I bowed gayly, and added:

“With your colors to wear, I shall have the honor of breaking a lance against the biggest windmill in the world.”

“You mean the Citadel of Science,” she said, smiling

“And its rock-ribbed respectability,” I replied.

She looked at me thoughtfully, rolling and unrolling the scroll in her hands.  Then she sighed, smiled, and brightened, handing me the scroll.

“Read it carefully,” she said; “it is an outline of the policy I suggest that we follow. You will be surprised at some of the statements. Yet every word is the truth. And, monsieur, your reward for the devotion you have offered will be no greater than you deserve, when you find yourself doubly famous for our joint monograph on the ux. Without your vote in the committee I should have been denied a hearing, even though I produced proofs to support my theory. I appreciate that; I do most truly appreciate the courage which prompted you to defend a woman at the risk of your own ruin. Come to me this evening at nine. I hold for you in store a surprise and pleasure which you do not dream of.”

“Ah, but I do,” I said, slowly, under the spell of her delicate beauty and enthusiasm.

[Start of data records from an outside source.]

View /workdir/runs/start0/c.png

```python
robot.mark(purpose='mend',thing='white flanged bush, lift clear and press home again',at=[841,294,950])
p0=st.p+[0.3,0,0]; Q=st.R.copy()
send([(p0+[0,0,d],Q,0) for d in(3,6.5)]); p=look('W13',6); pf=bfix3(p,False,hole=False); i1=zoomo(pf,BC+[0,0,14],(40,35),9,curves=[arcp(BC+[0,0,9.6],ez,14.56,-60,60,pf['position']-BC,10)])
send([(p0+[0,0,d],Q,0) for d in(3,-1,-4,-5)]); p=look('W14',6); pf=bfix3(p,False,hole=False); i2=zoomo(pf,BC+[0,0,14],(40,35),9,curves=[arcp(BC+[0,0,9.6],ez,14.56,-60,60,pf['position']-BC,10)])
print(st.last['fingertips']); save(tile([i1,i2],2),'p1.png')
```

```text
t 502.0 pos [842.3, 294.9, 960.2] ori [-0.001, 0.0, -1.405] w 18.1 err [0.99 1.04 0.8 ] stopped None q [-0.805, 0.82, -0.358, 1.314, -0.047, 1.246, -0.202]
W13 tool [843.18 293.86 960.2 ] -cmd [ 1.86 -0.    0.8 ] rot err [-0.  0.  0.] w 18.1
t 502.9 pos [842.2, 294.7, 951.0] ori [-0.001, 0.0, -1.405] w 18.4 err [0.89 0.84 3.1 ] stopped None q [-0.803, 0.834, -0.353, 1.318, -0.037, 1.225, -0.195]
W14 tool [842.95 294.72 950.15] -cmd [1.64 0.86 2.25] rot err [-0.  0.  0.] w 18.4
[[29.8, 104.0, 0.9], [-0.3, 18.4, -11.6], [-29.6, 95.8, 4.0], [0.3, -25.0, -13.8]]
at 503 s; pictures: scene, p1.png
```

“How can you?” she said, laughing. “You don’t know what awaits you at nine this evening?”

“You,” I said, fascinated. 

The color swept her face; she dropped me a deep courtesy.

“At nine, then,” she said. “No. 8 Rue d’Alouette.”

I bowed, took my hat, gloves, and stick, and attended her to her carriage below.

Long after the blue-and-black victoria had whirled away down the crowded quay I stood looking after it, mazed in the web of that ancient enchantment whose spell fell over the first man in Eden, and whose sorcery shall not fail till the last man returns his soul.